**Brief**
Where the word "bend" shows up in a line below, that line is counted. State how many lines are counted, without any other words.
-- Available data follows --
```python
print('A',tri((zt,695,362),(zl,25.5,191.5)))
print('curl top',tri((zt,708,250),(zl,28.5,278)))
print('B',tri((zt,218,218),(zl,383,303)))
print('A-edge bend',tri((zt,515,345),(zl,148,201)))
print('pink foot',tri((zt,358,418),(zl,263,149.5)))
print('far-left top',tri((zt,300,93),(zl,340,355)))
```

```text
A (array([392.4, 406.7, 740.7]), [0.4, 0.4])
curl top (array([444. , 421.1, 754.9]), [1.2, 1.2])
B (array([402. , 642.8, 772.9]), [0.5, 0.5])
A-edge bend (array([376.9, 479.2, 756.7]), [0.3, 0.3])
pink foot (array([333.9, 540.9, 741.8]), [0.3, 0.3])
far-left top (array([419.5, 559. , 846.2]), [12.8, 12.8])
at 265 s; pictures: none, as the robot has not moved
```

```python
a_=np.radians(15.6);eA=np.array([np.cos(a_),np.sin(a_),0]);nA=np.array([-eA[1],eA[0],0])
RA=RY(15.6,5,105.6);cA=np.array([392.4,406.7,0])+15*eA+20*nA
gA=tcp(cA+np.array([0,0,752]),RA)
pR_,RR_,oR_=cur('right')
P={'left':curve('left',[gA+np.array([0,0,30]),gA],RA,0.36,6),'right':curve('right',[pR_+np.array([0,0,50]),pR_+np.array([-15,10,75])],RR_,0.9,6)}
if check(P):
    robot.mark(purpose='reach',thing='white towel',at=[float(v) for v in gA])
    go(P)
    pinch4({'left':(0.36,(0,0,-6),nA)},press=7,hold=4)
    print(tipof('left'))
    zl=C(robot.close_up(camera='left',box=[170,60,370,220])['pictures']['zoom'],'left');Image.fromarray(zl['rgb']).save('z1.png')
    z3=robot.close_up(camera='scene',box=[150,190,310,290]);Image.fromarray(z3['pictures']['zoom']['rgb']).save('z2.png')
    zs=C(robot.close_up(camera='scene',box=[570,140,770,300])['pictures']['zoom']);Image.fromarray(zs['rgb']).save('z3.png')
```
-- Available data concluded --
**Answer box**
2